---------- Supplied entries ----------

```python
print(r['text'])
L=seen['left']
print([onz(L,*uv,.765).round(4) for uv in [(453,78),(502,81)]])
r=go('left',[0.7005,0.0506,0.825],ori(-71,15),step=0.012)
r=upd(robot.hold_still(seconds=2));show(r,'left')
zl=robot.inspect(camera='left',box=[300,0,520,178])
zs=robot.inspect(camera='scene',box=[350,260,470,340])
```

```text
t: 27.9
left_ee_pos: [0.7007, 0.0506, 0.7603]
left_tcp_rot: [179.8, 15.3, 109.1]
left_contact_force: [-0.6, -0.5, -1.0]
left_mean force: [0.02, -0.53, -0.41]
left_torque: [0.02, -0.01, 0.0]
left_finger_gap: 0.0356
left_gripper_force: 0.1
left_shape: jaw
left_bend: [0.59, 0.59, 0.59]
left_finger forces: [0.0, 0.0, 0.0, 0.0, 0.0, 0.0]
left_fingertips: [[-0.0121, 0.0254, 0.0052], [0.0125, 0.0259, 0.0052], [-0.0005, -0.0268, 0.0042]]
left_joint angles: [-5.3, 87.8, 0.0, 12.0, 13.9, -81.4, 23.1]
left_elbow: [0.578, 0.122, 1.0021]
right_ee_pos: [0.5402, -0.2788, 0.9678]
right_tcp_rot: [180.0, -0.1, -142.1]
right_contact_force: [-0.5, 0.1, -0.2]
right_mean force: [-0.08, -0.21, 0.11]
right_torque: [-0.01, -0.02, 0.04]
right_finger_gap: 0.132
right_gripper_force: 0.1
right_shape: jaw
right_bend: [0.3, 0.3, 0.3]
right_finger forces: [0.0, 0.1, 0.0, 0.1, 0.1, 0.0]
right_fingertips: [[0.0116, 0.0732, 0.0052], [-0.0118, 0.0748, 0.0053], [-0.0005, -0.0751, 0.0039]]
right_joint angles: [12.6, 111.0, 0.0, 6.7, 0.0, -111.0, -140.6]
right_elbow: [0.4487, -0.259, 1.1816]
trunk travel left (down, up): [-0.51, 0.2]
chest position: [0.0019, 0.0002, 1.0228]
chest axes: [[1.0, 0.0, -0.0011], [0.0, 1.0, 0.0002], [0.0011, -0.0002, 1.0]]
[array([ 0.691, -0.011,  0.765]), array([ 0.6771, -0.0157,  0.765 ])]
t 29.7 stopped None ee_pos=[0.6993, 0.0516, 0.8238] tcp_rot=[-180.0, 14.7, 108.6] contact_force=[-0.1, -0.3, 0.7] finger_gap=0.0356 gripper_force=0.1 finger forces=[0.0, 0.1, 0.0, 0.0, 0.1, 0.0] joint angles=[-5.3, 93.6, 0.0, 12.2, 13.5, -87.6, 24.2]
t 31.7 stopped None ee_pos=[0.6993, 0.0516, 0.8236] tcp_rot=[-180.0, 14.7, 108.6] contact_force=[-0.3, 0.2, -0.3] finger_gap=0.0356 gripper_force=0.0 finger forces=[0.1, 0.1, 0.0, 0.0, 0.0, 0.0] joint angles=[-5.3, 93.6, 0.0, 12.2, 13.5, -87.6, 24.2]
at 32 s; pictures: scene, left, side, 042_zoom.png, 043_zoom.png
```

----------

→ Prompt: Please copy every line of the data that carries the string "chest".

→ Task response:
chest position: [0.0019, 0.0002, 1.0228]
chest axes: [[1.0, 0.0, -0.0011], [0.0, 1.0, 0.0002], [0.0011, -0.0002, 1.0]]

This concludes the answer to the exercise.